GPs should prescribe LTRA (leukotriene receptor antagonist) tablets to patients earlier than they do in current practice, the guidance says.
NICE's latest draft guideline on managing asthma, now up for consultation, recommends that patients newly diagnosed with asthma should be prescribed a short-acting beta2 agonist (SABA) as reliever therapy to use whenever they experience symptoms.
It advises that patients who regularly use their reliever to control symptoms should be prescribed a low-dose inhaled corticosteroid (ICS) for use as maintenance therapy.
But if symptoms continue to persist, NICE now recommends that patients should be prescribed LTRA tablets alongside ICS as the first-line option of managing symptoms – instead of other options such as combination inhaler therapy.

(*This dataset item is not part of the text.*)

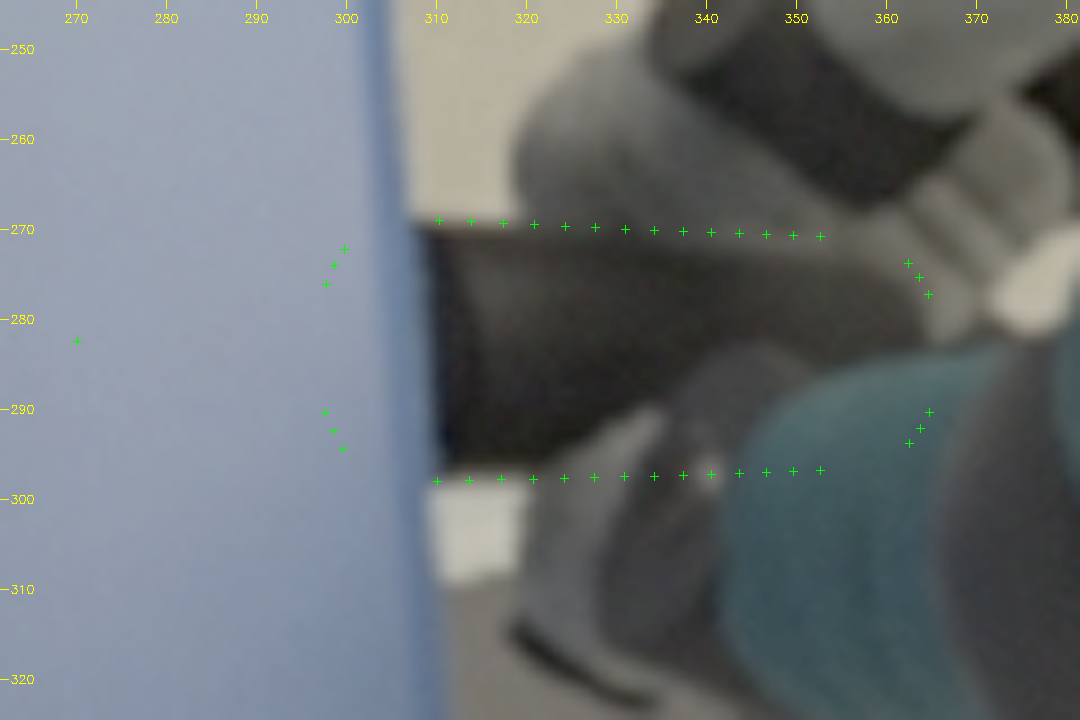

NICE researchers concluded that both treatments were clinically effective as step-up therapy – but the former can be funded at just 7p a tablet, making it a significantly cheaper and a more desirable first-line option.
Managing asthma
This could reap savings of £3m a year for every 10,000 patients treated under the new recommendations, NICE said.
Patients who still experience symptoms while taking LTRA therapy should then be offered combination inhaler therapy in addition to or instead of the tablets, the recommendations say.
Diagnosis of asthma is not covered in the guidance, and NICE says it is still in the process of working up a separate guideline on this.
It released draft guidance recommending a standardised method of diagnosis two years ago, but finalised publication was delayed following a mixed reception to the recommendations.
Professor Mark Baker, director of the NICE centre for guidelines, said: ‘With this new guideline we want to give clear guidance on how health professionals can help people take control of their symptoms so they can live life to the fullest.
‘Millions of people need treatment for their asthma which comes at a price. We also need to make sure that we make the best use of NHS resources and our guidance is the first to set out what the most clinical and cost-effective options for treating asthma are.
‘We recognise that these new recommendations represent a change to current practice. However it is a change that is likely to save the NHS millions each year.
‘We now want to hear from all those who provide care for people with asthma in the NHS to ensure that the views of those this guidance will affect are fully considered.’